Among the first songs I recall hearing was 'Little Things Mean a Lot', by Kitty Kallen. I was about 4. Still love it. Her earlier 'swing' output with the Harry James Orch. was ace too.

Throughout the 50s I was fed a diet of such 'pop' as the BBC deigned to play on the 'Light Programme'. I had little access to Radio Luxemburg or the wider music scene.

Buddy Holly died on my 10th birthday.. which sort of locked us together. These days I think Holly is underappreciated. His guitar playing and song writing were both years ahead of their time.

Very early 60s in desperation I got my hands on a wind up portable 78 player and any 78s I could get my hands on. This was, in retrospect, a 'good thing', because I was forced to listen to all sorts of stuff that many of my contemporaries weren't aware of. So I got into 30s jazz, 40s swing, early rock and roll, some classical and even Hawaiian style stuff.

We acquired a 'Dansette Major' record player around 1962. My first single was 'Wanna Be Your Man' by the Stones. First LP was 'R&B At The Marquee' by Alexis Korner's Blues Inc, Next. The Duke in Harlem, by Duke Ellington. Third, The Ray Charles Story, Vols 1 and 2. I still have them all and they all play through, though are showing their age.

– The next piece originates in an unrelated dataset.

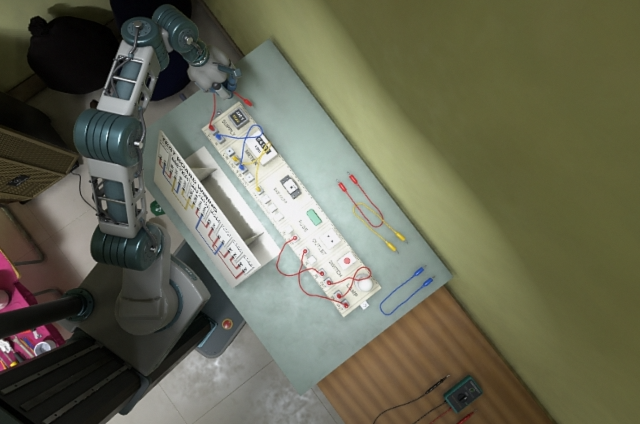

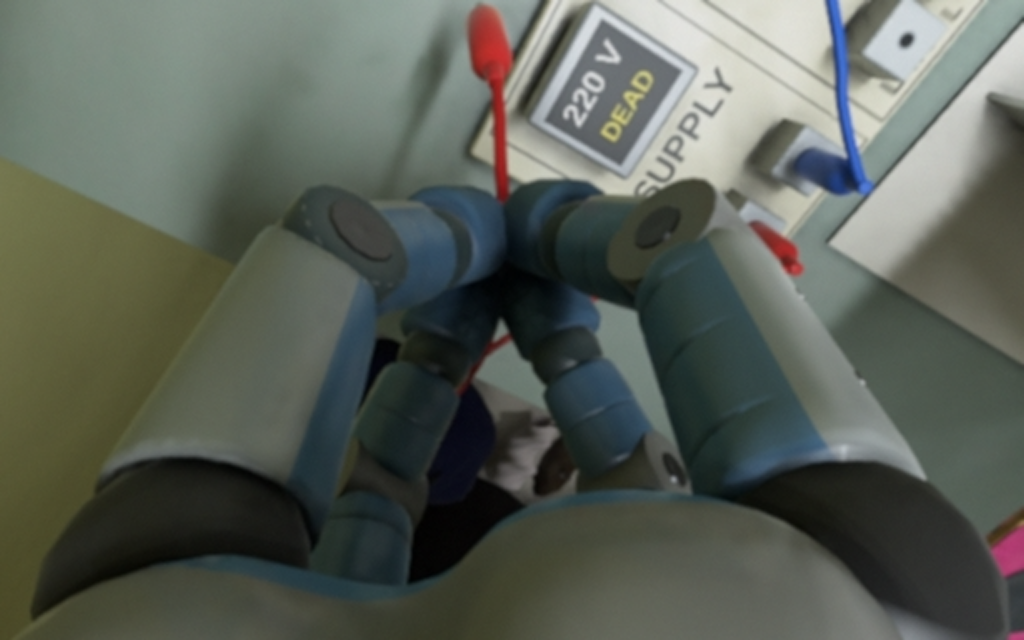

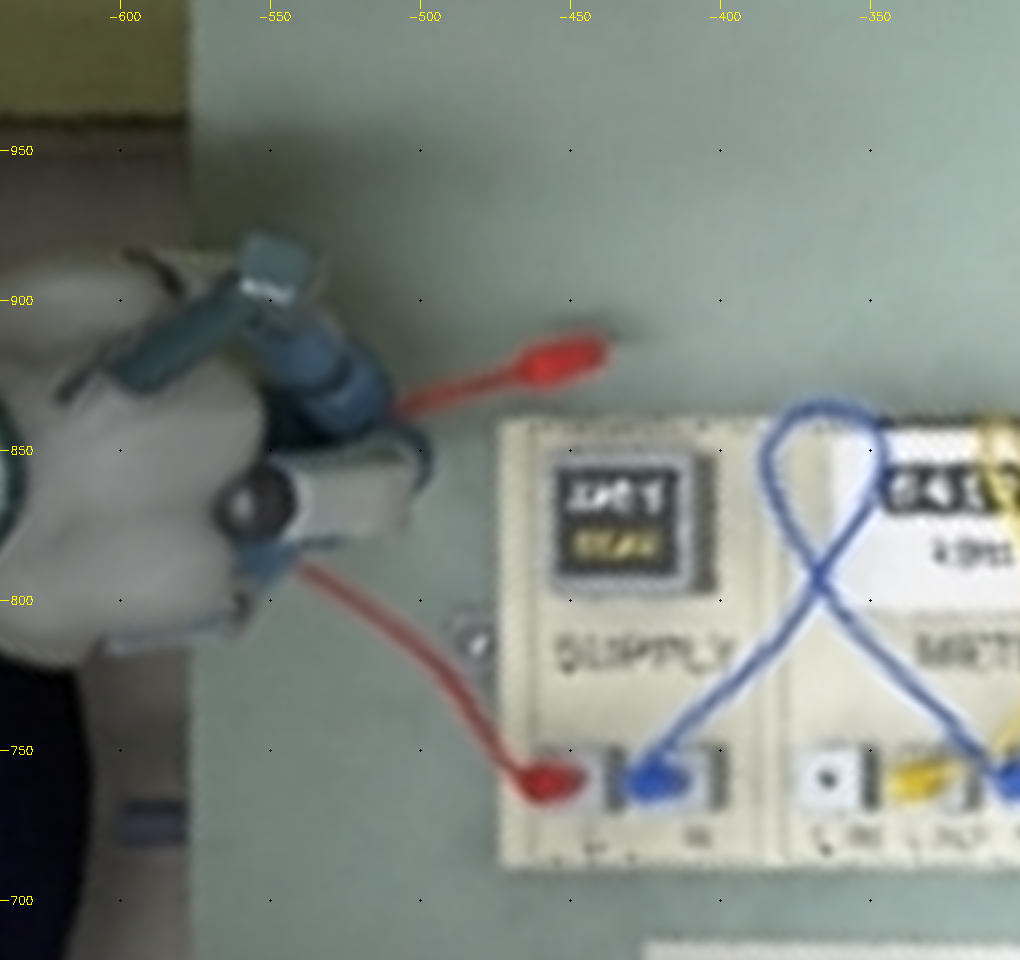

Through the High Pavement Jazz Record Club, I was also hearing Brubeck, Miles Davis and lots of other groovy stuff.

I followed the whole Merseybeat and British 'Beat Group' thing, but kept hearing snatches of other stuff in the background which were only revealed fully the first time a friend dragged me down to the Beachcomber and I was hit with a whole new world of stuff. I discovered Stax/Atlantic/Motown and all the other labels which were pushing out the magic stuff that later formed the basis of 'Northern Soul'.

At the same time I was also catching the likes of the original Fleetwood Mac, Jethro Tull, Cream, Hendrix and many others as they started their careers with gigs at the likes of The Beachcomber and the three boat clubs by the Trent.

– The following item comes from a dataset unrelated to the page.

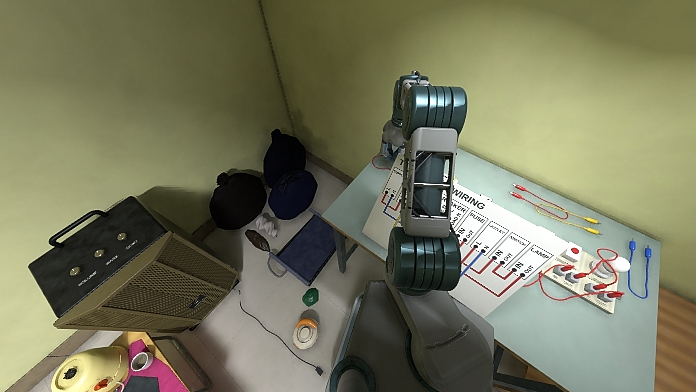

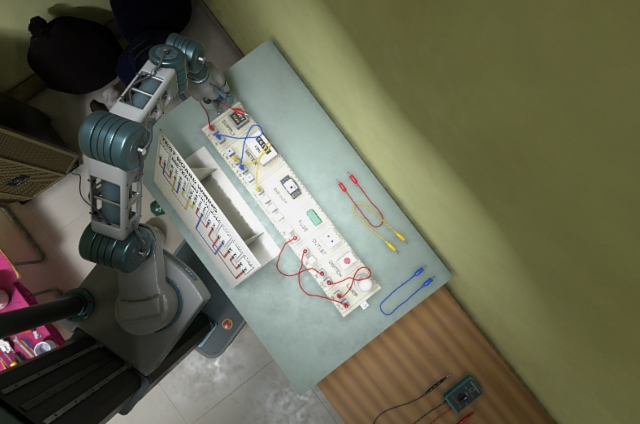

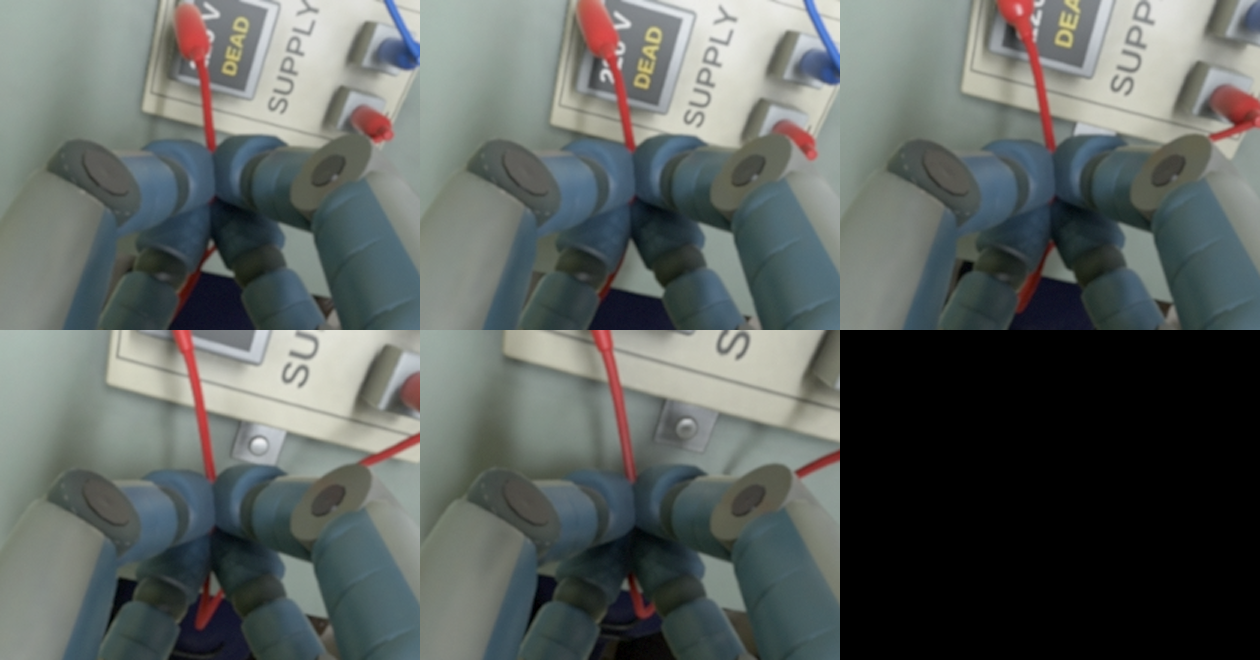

My love of folk music wasn't started by the likes of Dylan and Baez, though I love both dearly. It started with listening to the legendary BBC 'Radio Ballads', put together by Ewan McColl. (Who I now regard as something of a folk music fascist..) Later I 'got into' Bert Jansch and John Renbourn, and their collaboration with Jaqui McShee et.al in Pentangle.

A year or so later I was DJ ing at the 360 Club, Bulwell, the Carlton Hotel and many other places as part of the 'Magic Roundabout Disc Show'. We had some brilliant times. Dave Pickering, who was a leading light in that whole thing, along with Dave Cartwright and Tony Hay, remain friends after all these years. I regularly meet Dave Pickering at Liverpool Lime Street and we always end up in the Cavern.. getting drunk with assorted members of the Cavern Club Beatles. or other local luminaries. 'Still crazy after all these years..'. :jumping: )

I still can't live without music. I love digging ever deeper into the roots of soul, into Doo Wop, into jazz etc.etc. It's as if I'm trying to catch all the stuff I missed because my Mum thought that food, clothes and getting us through school, were more important investments than record players and stuff. She was right of course.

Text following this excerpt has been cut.